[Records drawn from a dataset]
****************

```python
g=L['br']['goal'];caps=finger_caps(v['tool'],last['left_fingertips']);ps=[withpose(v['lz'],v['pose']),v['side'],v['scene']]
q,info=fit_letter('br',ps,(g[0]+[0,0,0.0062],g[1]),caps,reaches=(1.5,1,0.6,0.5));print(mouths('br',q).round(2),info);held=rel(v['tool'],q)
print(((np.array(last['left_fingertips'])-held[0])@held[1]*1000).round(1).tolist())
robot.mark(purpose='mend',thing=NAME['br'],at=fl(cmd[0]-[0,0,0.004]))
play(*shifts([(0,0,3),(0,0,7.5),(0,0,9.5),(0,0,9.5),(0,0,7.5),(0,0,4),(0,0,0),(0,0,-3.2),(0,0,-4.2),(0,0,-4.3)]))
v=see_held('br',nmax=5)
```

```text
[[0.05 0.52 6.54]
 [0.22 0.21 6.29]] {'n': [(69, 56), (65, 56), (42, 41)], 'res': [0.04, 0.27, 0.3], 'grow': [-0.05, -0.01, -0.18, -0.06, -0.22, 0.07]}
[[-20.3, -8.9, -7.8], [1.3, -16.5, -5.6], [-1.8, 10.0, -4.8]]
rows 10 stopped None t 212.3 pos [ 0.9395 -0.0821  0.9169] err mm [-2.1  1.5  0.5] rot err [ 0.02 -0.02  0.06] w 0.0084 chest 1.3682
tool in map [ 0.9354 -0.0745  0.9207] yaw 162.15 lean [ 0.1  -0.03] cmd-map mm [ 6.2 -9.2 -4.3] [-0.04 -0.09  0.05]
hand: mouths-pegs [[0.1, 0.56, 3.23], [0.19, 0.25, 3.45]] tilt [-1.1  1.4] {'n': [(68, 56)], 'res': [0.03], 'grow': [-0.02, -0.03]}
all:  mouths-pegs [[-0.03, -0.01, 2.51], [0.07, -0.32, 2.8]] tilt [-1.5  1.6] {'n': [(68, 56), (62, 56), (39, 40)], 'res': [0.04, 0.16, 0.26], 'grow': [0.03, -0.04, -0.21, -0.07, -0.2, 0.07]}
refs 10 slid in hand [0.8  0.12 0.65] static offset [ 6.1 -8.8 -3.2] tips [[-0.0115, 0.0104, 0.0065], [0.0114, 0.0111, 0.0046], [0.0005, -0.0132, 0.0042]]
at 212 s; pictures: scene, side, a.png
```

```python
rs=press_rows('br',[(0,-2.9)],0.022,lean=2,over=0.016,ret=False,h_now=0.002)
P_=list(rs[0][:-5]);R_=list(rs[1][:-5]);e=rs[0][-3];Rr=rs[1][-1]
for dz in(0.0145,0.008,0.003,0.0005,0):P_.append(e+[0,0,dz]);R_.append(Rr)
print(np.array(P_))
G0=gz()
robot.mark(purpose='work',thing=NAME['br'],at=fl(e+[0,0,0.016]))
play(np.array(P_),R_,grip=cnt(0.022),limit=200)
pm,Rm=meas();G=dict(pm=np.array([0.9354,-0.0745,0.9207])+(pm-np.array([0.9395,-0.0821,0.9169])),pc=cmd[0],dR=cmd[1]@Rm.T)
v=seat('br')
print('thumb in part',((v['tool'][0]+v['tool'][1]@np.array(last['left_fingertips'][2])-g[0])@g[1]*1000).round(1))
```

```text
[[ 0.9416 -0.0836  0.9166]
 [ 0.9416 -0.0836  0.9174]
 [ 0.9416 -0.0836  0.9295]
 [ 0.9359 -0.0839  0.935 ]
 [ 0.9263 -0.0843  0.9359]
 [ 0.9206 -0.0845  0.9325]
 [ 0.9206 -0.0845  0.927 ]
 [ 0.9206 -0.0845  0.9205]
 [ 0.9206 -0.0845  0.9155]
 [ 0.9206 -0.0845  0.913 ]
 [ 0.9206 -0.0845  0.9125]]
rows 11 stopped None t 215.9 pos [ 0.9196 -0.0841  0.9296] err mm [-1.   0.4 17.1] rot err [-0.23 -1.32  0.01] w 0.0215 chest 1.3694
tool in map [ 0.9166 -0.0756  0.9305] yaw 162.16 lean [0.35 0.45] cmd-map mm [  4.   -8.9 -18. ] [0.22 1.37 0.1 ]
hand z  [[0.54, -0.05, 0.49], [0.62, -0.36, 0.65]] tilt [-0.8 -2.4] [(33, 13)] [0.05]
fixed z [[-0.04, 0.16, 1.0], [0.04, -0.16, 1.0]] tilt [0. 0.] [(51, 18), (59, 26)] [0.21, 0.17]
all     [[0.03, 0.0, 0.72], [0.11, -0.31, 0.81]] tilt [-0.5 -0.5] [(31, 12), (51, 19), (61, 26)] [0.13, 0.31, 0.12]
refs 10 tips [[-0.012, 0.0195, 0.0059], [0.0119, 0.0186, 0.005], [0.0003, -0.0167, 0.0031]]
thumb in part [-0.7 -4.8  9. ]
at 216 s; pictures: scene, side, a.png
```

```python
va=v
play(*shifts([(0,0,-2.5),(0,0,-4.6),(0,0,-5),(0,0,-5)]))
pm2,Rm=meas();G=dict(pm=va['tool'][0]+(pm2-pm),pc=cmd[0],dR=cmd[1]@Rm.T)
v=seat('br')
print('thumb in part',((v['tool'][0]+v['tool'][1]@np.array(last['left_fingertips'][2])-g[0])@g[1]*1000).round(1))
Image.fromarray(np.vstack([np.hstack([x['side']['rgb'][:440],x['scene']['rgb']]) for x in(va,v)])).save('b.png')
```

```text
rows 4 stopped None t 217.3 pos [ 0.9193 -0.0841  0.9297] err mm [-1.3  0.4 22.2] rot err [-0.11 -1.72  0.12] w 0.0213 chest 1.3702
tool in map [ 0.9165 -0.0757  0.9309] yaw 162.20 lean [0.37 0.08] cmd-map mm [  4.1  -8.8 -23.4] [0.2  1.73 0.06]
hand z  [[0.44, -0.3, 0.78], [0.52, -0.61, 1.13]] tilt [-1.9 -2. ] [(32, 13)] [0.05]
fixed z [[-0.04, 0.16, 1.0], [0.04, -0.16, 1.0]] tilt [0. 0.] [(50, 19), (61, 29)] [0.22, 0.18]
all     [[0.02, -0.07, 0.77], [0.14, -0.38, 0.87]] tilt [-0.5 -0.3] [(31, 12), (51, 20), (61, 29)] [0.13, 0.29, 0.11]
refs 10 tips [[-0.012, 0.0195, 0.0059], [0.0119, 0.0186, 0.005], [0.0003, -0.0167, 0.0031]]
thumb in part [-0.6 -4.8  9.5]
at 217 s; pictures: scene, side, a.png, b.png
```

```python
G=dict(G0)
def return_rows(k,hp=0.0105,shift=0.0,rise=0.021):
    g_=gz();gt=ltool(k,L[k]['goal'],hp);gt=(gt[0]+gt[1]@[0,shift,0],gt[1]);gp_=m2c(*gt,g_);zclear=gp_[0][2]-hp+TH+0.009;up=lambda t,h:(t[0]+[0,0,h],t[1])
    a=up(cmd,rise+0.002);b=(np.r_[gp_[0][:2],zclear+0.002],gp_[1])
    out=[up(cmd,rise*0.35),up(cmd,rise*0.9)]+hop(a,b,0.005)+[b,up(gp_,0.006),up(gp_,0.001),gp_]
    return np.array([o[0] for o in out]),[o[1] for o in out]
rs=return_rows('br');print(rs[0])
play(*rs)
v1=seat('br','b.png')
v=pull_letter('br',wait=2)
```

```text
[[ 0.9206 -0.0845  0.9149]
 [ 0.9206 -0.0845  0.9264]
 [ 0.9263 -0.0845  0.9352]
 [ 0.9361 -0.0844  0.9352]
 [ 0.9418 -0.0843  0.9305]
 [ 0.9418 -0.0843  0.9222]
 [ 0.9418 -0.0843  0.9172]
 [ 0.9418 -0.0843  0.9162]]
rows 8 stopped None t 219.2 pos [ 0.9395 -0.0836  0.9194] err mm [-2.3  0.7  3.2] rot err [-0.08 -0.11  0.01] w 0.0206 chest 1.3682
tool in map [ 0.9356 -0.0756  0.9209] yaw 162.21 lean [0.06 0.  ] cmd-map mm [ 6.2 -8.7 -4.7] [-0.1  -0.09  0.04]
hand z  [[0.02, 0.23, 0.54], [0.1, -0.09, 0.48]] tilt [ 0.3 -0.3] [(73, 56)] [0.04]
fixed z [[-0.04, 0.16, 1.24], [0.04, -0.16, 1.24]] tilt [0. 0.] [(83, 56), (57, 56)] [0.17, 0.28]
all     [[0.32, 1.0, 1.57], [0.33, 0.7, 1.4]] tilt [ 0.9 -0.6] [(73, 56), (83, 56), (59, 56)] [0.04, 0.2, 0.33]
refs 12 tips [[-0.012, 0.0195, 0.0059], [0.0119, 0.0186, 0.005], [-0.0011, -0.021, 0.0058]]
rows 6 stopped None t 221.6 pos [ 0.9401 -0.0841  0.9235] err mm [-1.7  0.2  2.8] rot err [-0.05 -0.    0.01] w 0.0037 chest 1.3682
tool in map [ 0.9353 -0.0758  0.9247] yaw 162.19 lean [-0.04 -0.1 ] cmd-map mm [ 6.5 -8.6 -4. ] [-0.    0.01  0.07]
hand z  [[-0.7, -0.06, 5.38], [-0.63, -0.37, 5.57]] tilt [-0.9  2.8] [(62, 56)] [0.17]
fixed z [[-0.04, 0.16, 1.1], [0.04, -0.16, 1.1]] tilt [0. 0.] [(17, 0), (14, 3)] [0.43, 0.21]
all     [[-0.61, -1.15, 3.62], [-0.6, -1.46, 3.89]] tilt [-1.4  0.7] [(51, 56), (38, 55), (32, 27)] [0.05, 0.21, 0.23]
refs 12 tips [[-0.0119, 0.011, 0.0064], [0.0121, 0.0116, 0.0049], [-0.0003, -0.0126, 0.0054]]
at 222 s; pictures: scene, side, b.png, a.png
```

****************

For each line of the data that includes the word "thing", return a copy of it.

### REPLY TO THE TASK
robot.mark(purpose='mend',thing=NAME['br'],at=fl(cmd[0]-[0,0,0.004]))
robot.mark(purpose='work',thing=NAME['br'],at=fl(e+[0,0,0.016]))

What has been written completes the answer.